Sunday, April 24, 2011

Banqiao's Lin Family Gardens

Ticked off another place I've wanted to visit for years: Lin Family Garden (林家花園, sometimes called the Lin Ben-yuan Garden) in Banqiao, a substantial but little-loved city just south of Taipei.

It's one of north Taiwan's best-known attractions, and now that admission is free it gets very crowded on weekends and holidays. Despite the crowds (and the noisy tour guides, and the photography-club members clustering around models hired for the day) it's well-worth visiting. No one building in the complex, nor any particular aspect of the gardens that surround them, is jaw-dropping. However, there is a great deal to see, and if I wasn't pressed for time I could easily have spent more than two hours here.

The Lin Family Mansion and Garden was built 1847-1853 by one of north Taiwan's richest and most influential families. In the late 19th century, the garden was surrounded by rice fields, and Guanyinshan was visible in the distance. Now, of course, it is surrounded by tall buildings. Nonetheless, it's a beautiful oasis of greenery and a good place to see Qing Dynasty architecture, stone sculpture, wood carvings and other decorative arts. The main residence, the Three-Courtyard House (pictured top right), has 52 rooms and more than 120 windows and doors. Other buildings within the Garden bear endearing names such as the Revere the Cosmos Pavilion and the Fragrant Jade Anteroom. Entrances and walls bear auspicious bat or butterfly motifs (pictured lower left).

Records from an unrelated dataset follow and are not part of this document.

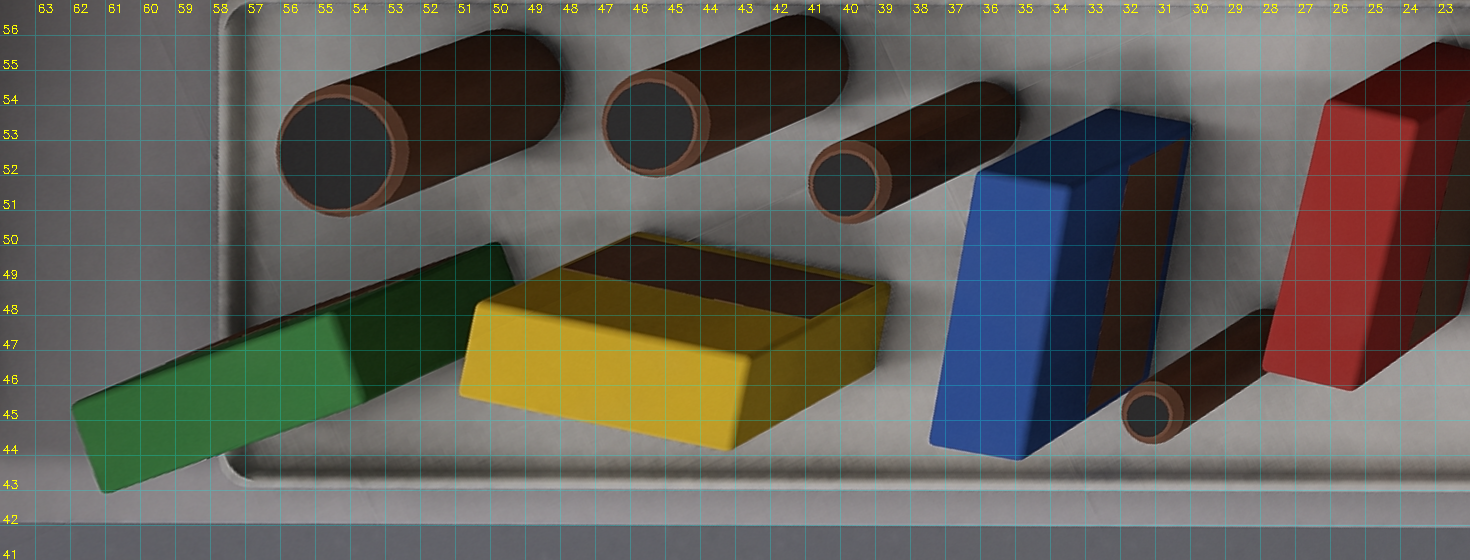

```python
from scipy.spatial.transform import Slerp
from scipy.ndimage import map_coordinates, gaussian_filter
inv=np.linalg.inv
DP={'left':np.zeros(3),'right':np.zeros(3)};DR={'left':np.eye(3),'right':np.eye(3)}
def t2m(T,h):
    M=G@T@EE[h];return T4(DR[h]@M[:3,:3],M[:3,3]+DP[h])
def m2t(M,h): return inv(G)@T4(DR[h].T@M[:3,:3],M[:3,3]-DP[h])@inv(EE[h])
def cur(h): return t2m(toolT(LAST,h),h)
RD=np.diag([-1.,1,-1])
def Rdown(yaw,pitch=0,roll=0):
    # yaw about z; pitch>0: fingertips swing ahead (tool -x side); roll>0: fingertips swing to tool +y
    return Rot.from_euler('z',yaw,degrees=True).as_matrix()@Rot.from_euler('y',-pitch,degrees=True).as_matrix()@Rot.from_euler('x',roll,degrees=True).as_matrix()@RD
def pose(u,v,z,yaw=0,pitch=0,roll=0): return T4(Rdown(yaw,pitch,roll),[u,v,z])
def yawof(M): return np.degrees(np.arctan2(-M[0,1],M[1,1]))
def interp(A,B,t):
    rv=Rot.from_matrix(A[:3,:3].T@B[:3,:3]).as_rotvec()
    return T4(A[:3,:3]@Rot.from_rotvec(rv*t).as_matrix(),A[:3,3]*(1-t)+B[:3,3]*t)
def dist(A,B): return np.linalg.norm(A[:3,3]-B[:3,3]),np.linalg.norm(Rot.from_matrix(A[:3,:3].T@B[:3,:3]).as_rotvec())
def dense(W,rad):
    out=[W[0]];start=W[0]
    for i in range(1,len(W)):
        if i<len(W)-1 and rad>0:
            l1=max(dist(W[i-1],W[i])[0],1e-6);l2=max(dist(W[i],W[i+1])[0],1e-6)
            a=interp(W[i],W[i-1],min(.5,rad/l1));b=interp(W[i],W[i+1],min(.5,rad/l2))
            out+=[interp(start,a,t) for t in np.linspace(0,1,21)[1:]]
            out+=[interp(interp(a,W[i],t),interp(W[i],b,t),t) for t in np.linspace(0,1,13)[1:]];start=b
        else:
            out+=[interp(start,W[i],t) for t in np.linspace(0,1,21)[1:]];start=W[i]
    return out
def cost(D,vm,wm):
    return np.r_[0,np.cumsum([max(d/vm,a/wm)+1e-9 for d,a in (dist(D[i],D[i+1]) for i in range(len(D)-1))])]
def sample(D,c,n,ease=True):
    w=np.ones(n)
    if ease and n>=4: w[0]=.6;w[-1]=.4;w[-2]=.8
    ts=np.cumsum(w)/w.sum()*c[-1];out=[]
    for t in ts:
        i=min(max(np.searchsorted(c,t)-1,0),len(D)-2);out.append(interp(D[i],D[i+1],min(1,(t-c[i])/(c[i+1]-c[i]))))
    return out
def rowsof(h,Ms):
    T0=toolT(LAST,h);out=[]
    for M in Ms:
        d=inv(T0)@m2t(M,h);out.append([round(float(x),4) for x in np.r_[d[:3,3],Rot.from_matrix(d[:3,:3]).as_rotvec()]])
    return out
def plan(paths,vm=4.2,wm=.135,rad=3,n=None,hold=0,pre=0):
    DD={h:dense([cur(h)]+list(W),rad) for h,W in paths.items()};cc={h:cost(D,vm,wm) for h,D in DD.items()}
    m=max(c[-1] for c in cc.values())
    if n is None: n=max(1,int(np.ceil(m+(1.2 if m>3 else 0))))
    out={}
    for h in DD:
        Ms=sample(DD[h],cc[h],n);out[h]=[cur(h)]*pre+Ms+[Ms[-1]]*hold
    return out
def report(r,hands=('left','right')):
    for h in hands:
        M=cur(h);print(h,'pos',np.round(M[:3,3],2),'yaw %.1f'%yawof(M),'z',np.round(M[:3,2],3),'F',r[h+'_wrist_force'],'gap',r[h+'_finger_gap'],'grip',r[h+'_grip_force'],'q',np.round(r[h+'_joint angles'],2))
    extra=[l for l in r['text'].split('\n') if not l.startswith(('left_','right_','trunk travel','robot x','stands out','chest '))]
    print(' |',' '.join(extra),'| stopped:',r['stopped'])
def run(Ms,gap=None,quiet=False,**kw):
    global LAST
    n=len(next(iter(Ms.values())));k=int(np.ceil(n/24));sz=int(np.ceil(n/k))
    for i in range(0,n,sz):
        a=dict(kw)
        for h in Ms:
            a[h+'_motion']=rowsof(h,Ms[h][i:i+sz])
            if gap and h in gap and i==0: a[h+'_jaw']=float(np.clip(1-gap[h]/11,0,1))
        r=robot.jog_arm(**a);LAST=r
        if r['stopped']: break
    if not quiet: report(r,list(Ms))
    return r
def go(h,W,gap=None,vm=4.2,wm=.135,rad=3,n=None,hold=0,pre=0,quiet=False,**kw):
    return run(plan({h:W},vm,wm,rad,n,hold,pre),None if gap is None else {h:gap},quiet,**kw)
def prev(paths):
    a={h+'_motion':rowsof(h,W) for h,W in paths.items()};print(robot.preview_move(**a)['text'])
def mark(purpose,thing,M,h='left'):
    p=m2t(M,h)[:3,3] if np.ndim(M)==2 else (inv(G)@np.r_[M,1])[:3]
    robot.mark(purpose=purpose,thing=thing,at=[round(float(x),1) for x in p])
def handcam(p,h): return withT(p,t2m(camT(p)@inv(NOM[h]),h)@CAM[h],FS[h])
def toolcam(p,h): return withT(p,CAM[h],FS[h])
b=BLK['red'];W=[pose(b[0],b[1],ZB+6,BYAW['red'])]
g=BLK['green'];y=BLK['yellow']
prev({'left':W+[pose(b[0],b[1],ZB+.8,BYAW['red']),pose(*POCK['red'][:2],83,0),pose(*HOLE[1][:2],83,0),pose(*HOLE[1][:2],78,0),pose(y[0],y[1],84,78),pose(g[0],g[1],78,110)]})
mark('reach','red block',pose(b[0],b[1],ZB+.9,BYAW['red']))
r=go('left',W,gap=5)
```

The garden (open: 09.00-17.00 daily but closed first Mon of each month; admission: free) is about 15 minutes' walk from Banqiao's combined HSR/TRA/MRT station. Fuzhong MRT Station on the Blue Line is very slightly closer.

Fans of traditional mansions heading to south Taiwan should make time for the Hsiao Family Residence and the Gupoliao Zhuang Family Residence.

Sunday, April 17, 2011

Taiwan's Mazu pilgrimage

My friend Rich J. Matheson (who took the cover shot for the first edition of my guidebook) joined part of this year's Mazu pilgrimage. His website includes many photographs of traditional religious events.

The full pilgrimage lasts more than a week and winds through Taichung, Changhua, Yunlin and Chiayi. For an excellent first-hand account of the 2010 pilgrimage, read Noah Buchan's Taipei Times article.

Monday, April 11, 2011

Million-dollar bathrooms

Nantou's Zhinan Temple (指南宮) is tiny and visually unimpressive, but exceptionally popular. On the day we visited it was all but impossible to see the main altar because of the crush of people. The temple is clearly very wealthy; in 2007 it spent a breathtaking NT$38.8 million (US$1.34 million) on the bathrooms pictured above.

They are very nice, it has to be said. Not only clean, well lit and spacious, but also decorated with works of art and equipped with a nursing room and an observation deck. The shape is supposed to represent fresh bamboo growing up out of the ground - not, as you might think, turds.

Friday, April 8, 2011

Book: Taipei Characters (aka Taipei People)

This slim volume (199 pages in this edition, published in 1982 by Indiana University Press; other editions carry different titles) contains 14 stories, all of which deal with the lives of mainland Chinese who relocated to Taiwan around 1949, the year the Republic of China's was defeated by Mao Zedong's Communists. Written in the 1960s by Kenneth Pai Hsien-yung (sometimes spelled Bai Xianyong 白先勇), the stories in Taipei People depict various types of people – former military officials and their widows, academics, courtesans and restaurant owners.

Pai's writing style is economical and beautiful; several of the stories are exquisite masterpieces. My favourites are Love's Lone Flower (in which the narrator recounts the life and demise of a Taiwanese bargirl/prostitute) and Winter Night. In the latter, two mainlander scholars meet up again after two decades apart; one spent those years in the USA, the other in Taiwan.

Thursday, April 7, 2011

White-clad cleric

Taoist clerics in Taiwan usually wear black robes, so this one's white, harlequin-like attire caught my eye. I spotted him coming out of Shoutian Temple (受天宮) in the hills above Ershui, Changhua County. The character on his hat (gold on a red background) means Buddha.

The temple itself has an impressive location, yet looks as though it might slide down the mountain when the next big typhoon hits.

The Ershui area is famous for macaques, and we saw several when hiking up to the temple.